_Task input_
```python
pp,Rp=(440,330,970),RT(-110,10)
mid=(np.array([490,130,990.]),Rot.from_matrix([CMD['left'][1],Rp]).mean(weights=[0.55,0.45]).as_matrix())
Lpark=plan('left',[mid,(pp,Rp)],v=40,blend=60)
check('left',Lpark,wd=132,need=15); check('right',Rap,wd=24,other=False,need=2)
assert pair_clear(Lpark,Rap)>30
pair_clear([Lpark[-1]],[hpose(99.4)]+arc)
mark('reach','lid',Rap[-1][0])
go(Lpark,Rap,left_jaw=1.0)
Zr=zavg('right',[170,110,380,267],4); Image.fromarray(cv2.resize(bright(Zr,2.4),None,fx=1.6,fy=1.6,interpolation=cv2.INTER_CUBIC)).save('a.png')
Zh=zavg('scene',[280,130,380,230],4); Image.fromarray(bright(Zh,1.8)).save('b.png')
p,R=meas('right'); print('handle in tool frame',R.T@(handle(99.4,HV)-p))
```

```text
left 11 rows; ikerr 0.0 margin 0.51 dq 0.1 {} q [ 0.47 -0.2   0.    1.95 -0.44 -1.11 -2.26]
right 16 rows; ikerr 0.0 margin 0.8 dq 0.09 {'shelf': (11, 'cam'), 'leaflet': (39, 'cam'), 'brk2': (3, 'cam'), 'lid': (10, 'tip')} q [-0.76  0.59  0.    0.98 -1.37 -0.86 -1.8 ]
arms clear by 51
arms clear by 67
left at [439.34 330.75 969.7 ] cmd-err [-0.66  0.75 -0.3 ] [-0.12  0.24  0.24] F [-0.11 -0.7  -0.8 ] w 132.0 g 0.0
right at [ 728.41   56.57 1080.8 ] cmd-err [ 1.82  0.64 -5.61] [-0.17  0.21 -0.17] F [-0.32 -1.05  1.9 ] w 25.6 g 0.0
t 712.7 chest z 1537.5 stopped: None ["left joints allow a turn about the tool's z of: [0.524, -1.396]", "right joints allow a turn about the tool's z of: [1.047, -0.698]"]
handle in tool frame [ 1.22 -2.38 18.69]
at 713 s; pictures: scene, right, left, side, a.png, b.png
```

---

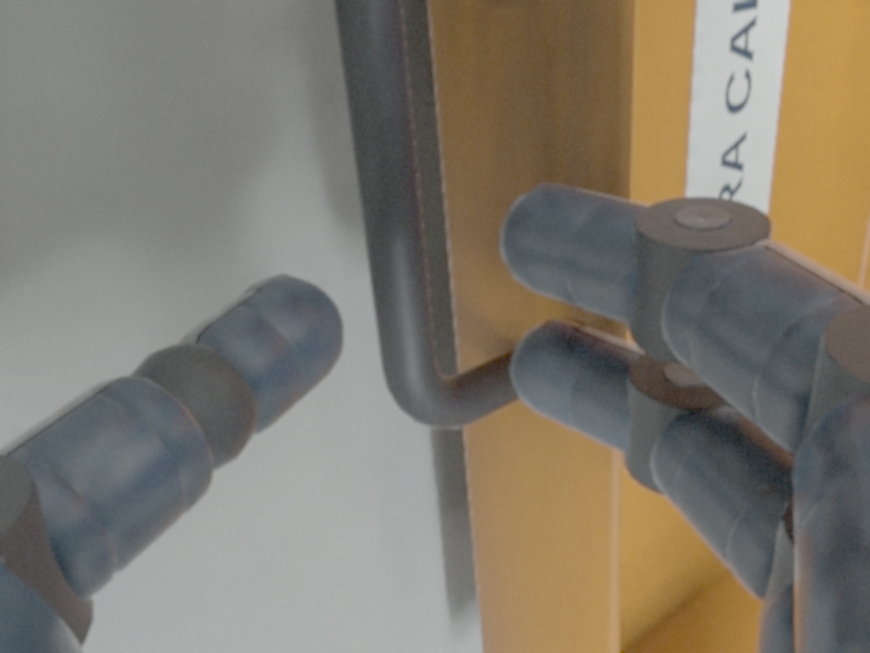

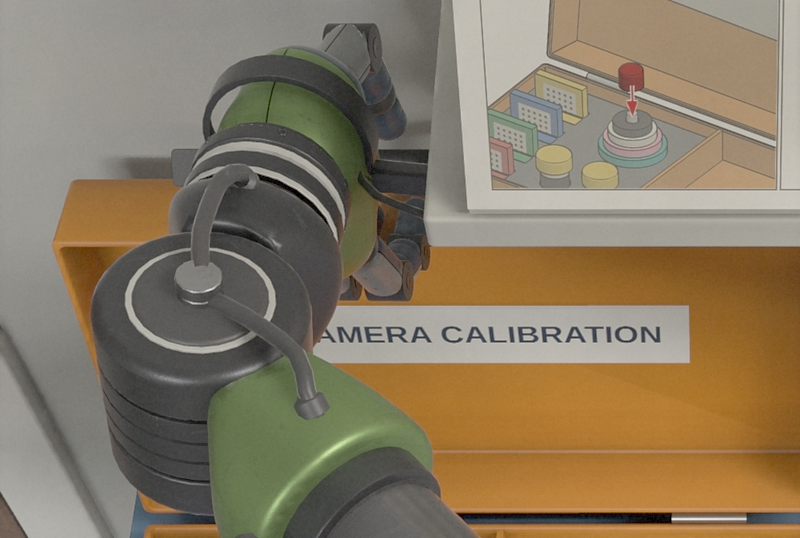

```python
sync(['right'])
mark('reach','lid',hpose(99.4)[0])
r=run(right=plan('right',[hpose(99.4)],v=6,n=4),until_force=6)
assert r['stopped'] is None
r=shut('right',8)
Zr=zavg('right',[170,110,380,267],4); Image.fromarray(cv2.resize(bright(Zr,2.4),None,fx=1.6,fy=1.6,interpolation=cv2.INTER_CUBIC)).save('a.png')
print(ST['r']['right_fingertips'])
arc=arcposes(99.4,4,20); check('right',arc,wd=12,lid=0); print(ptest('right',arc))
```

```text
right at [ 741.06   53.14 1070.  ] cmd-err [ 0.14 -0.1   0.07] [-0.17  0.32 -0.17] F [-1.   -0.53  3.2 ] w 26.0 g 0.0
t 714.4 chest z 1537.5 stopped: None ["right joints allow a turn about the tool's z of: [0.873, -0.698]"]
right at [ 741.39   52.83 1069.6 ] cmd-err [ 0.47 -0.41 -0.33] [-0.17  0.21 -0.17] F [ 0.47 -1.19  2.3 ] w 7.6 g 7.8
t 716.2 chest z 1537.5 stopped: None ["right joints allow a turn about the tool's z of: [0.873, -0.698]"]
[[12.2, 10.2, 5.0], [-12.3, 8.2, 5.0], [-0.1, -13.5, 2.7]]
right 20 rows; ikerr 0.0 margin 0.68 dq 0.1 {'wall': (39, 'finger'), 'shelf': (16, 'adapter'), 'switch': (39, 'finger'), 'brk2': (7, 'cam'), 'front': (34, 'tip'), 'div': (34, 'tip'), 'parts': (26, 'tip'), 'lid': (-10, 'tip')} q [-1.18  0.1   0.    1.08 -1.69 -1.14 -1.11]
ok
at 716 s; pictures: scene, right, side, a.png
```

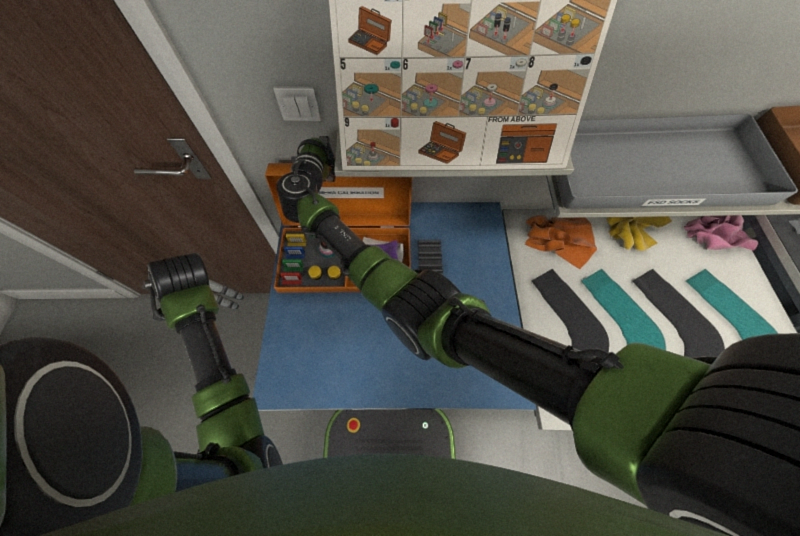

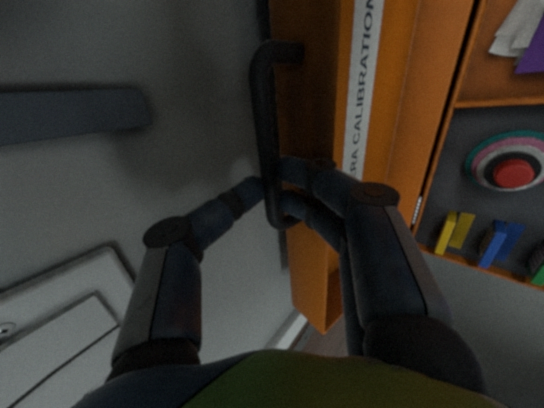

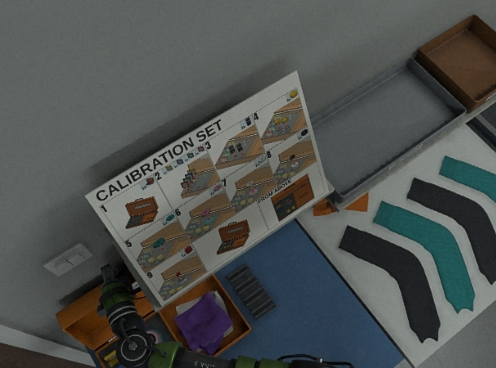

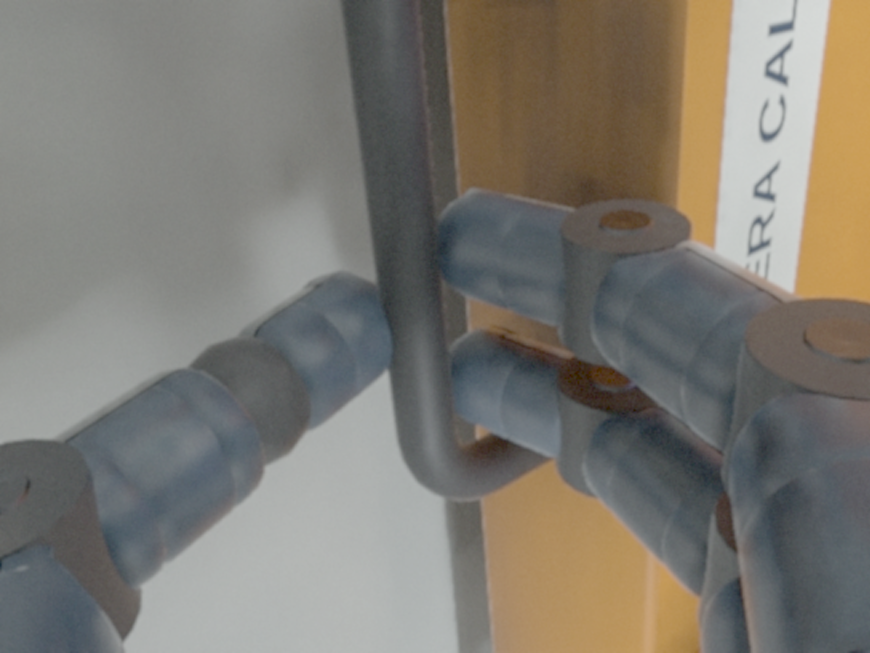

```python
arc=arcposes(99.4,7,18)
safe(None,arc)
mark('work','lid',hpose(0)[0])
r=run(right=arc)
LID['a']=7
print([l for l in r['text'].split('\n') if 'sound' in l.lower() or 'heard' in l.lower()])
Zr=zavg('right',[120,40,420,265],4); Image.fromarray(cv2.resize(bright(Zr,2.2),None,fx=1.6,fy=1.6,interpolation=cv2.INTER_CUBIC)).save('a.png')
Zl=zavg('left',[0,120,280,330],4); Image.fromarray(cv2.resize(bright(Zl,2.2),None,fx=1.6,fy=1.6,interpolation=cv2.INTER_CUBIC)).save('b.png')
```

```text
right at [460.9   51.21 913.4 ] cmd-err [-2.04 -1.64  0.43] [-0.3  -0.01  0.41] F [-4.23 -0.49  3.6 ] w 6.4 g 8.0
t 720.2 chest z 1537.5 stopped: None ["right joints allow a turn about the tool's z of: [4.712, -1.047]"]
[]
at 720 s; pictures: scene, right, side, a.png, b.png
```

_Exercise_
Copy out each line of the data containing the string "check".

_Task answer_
check('left',Lpark,wd=132,need=15); check('right',Rap,wd=24,other=False,need=2)
arc=arcposes(99.4,4,20); check('right',arc,wd=12,lid=0); print(ptest('right',arc))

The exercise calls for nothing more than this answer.